Eso sí, se estima que solo un 20% de los corredores de resistencia controla su estado de hidratación. Por norma general, “una hidratación adecuada puede ser beber unos ocho mililitros por kilogramo de peso y hora de ejercicio (150-250 ml cada 15 o 20 minutos) de una bebida de reposición, aunque es importante tener en cuenta la pérdida por el sudor y las características de cada atleta”.
¿Qué desayunar el día de la maratón?
“La preparación empieza mucho antes de la línea de salida. La alimentación puede marcar la diferencia entre alcanzar tus metas o enfrentarte a problemas como la fatiga, las molestias gastrointestinales o, incluso, lesiones”, aclara Arturo Aleis, nutricionista del Hospital Vithas Valencia Consuelo.
Maratón de Valencia (Foto: Vithas)
Para el experto, la estrategia comienza el día previo a la maratón con una carga de hidratos de carbono: “Alimentos como el arroz, la pasta, las patatas o la quinoa son esenciales para llenar los depósitos de energía muscular. Combinarlos con proteínas magras como pollo o pescados blancos facilita una digestión ligera y asegura un mejor rendimiento en la carrera”.
La mañana de la prueba es igual de crucial. El nutricionista aconseja un desayuno rico en hidratos de carbono de rápida absorción, como tostadas con miel o mermelada, evitando alimentos ricos en fibra o grasas que podrían ocasionar molestias gastrointestinales.

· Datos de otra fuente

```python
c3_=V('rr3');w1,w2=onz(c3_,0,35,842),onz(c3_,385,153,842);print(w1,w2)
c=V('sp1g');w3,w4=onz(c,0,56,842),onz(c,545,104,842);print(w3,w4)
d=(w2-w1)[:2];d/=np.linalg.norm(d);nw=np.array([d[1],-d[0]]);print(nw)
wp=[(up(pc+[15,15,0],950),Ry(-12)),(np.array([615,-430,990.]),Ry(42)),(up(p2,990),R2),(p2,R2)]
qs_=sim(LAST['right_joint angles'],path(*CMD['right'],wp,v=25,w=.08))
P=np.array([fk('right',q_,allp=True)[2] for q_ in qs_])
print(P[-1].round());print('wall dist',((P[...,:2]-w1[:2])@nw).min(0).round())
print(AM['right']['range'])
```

¿Qué hacer si ocurre algo durante la carrera?
Durante una carrera de maratón pueden aparecer problemas. En algunos casos, se podrán solucionar sin tener que interrumpir la solución y en otros, no. “Las lesiones (dolores articulares, molestias en los pies u otro tipo de dolencia), si son leves y nos permiten continuar, se puede seguir en competición. En caso contrario, hay que parar la carrera y solicitar ayuda”, señala del Valle, quien añade que si aparecen calambres musculares, pueden ser debidos a la deshidratación y pérdida de sodio. “Lo aconsejable es parar y reponer depósitos”, indica.
“Si aparecen otros problemas como agotamiento por calor, insolación o golpe, hay que parar y acudir a los servicios médicos”, declara. Otras situaciones en las que también es importante pedir asistencia inmediata es ante cuadros de arritmia o dolor torácico.